Netflixで7月25日から配信されている、綾野剛・豊川悦司主演のオリジナルドラマ『地面師たち』が好評だ。土地の所有者になりすまし、虚偽の売却をもちかけ金をだまし取る“地面師”と呼ばれる不動産詐欺集団の暗躍を描く本作。主人公のひとりで地面師グループの交渉役・辻本拓海を演じた綾野剛にとっては、新たな代表作となりそうな勢いである。
原作は、新庄耕による同名小説(集英社)。2017年に実際に発生した、積水ハウス地面師詐欺事件をモデルとしている。綾野が演じる拓海は、過去に不動産詐欺の被害に遭い、それをきっかけに家族を失った人物だ。その後、地面師グループのリーダーであるハリソン山中(豊川悦司)と出会い、自らも地面師となる。
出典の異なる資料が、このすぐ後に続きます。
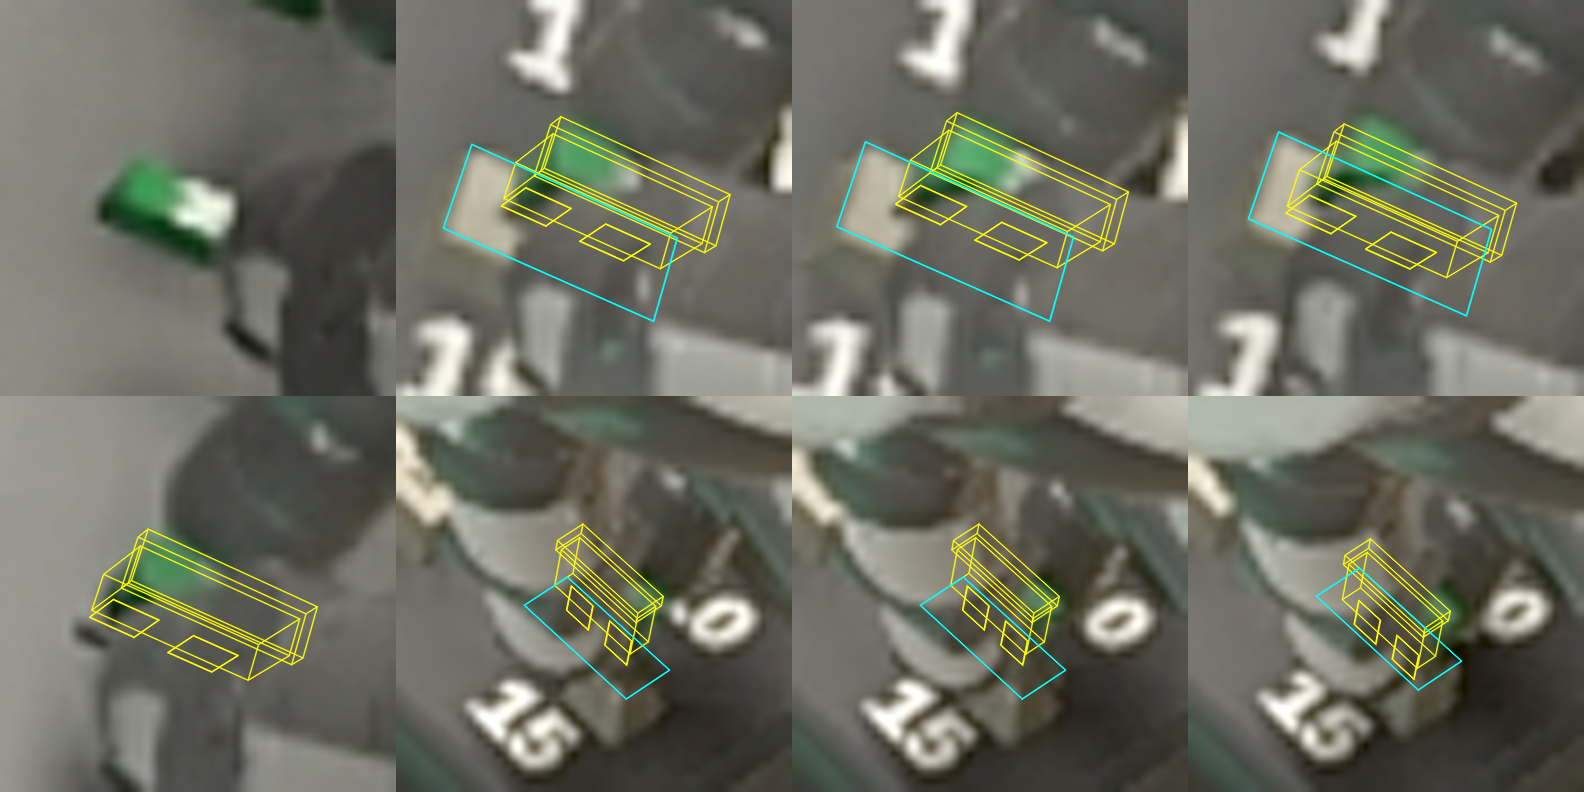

綾野といえば、2022年にガーシーこと東谷義和氏のYouTubeチャンネルでプライベートを暴露されたことで、俳優としてのキャリアが危ぶまれたこともあった。東谷氏のターゲットとなっていた綾野ら3人は、常習的に脅迫し名誉を毀損したとして東谷氏を刑事告訴。その後、東谷氏は、常習的脅迫、強要、名誉毀損、威力業務妨害の容疑で逮捕され、東京地裁による懲役3年・執行猶予5年の有罪判決が確定した。
「綾野さんは、ガーシー事件の被害者であるものの、暴露の対象となったことでスキャンダラスなイメージがついてしまった。ちょうどその頃、綾野さんは日曜劇場『オールドルーキー』で主演を務めていて、俳優として大きく飛躍するタイミングだったにもかかわらず、騒動が影響してか、仕事の方向性が少々変わったと見る業界関係者も多い。実際、『オールドルーキー』以降は、地上波ドラマではなく映画や配信ドラマ中心になっています」(ドラマ関係者)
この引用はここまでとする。